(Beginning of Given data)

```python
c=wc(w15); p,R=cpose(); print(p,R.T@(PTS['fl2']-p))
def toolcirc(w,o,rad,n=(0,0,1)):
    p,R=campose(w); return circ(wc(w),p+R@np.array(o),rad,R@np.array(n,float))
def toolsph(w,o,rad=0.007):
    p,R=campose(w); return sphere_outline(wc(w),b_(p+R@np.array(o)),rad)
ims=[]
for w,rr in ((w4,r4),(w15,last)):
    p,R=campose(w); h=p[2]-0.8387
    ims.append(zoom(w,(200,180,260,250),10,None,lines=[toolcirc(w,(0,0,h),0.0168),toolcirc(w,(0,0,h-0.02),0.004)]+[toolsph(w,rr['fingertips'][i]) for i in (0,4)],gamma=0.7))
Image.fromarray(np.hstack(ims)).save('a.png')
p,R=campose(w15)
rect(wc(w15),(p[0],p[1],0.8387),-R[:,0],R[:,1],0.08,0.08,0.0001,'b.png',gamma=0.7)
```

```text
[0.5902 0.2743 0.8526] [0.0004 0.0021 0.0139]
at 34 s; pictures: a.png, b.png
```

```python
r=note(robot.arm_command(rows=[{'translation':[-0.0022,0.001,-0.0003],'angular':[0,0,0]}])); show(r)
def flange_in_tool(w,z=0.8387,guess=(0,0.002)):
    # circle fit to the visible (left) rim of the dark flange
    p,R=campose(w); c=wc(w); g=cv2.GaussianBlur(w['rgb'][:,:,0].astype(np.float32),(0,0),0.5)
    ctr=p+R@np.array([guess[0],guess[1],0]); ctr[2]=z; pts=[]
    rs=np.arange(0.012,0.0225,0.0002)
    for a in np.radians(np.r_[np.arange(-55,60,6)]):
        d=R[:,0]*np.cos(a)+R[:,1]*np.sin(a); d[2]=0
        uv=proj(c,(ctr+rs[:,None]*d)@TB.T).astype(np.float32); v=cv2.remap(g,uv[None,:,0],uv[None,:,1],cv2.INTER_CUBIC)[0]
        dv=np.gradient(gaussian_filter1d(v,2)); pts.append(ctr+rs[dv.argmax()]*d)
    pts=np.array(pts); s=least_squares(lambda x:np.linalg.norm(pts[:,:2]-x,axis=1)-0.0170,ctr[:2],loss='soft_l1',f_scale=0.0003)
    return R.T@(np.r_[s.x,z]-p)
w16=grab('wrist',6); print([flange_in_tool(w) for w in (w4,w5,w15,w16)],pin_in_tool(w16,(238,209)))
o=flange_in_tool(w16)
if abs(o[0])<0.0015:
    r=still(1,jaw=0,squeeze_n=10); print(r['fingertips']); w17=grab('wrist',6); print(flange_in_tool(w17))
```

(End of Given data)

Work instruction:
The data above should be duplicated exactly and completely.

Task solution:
```python
c=wc(w15); p,R=cpose(); print(p,R.T@(PTS['fl2']-p))
def toolcirc(w,o,rad,n=(0,0,1)):
    p,R=campose(w); return circ(wc(w),p+R@np.array(o),rad,R@np.array(n,float))
def toolsph(w,o,rad=0.007):
    p,R=campose(w); return sphere_outline(wc(w),b_(p+R@np.array(o)),rad)
ims=[]
for w,rr in ((w4,r4),(w15,last)):
    p,R=campose(w); h=p[2]-0.8387
    ims.append(zoom(w,(200,180,260,250),10,None,lines=[toolcirc(w,(0,0,h),0.0168),toolcirc(w,(0,0,h-0.02),0.004)]+[toolsph(w,rr['fingertips'][i]) for i in (0,4)],gamma=0.7))
Image.fromarray(np.hstack(ims)).save('a.png')
p,R=campose(w15)
rect(wc(w15),(p[0],p[1],0.8387),-R[:,0],R[:,1],0.08,0.08,0.0001,'b.png',gamma=0.7)
```

```text
[0.5902 0.2743 0.8526] [0.0004 0.0021 0.0139]
at 34 s; pictures: a.png, b.png
```

```python
r=note(robot.arm_command(rows=[{'translation':[-0.0022,0.001,-0.0003],'angular':[0,0,0]}])); show(r)
def flange_in_tool(w,z=0.8387,guess=(0,0.002)):
    # circle fit to the visible (left) rim of the dark flange
    p,R=campose(w); c=wc(w); g=cv2.GaussianBlur(w['rgb'][:,:,0].astype(np.float32),(0,0),0.5)
    ctr=p+R@np.array([guess[0],guess[1],0]); ctr[2]=z; pts=[]
    rs=np.arange(0.012,0.0225,0.0002)
    for a in np.radians(np.r_[np.arange(-55,60,6)]):
        d=R[:,0]*np.cos(a)+R[:,1]*np.sin(a); d[2]=0
        uv=proj(c,(ctr+rs[:,None]*d)@TB.T).astype(np.float32); v=cv2.remap(g,uv[None,:,0],uv[None,:,1],cv2.INTER_CUBIC)[0]
        dv=np.gradient(gaussian_filter1d(v,2)); pts.append(ctr+rs[dv.argmax()]*d)
    pts=np.array(pts); s=least_squares(lambda x:np.linalg.norm(pts[:,:2]-x,axis=1)-0.0170,ctr[:2],loss='soft_l1',f_scale=0.0003)
    return R.T@(np.r_[s.x,z]-p)
w16=grab('wrist',6); print([flange_in_tool(w) for w in (w4,w5,w15,w16)],pin_in_tool(w16,(238,209)))
o=flange_in_tool(w16)
if abs(o[0])<0.0015:
    r=still(1,jaw=0,squeeze_n=10); print(r['fingertips']); w17=grab('wrist',6); print(flange_in_tool(w17))
```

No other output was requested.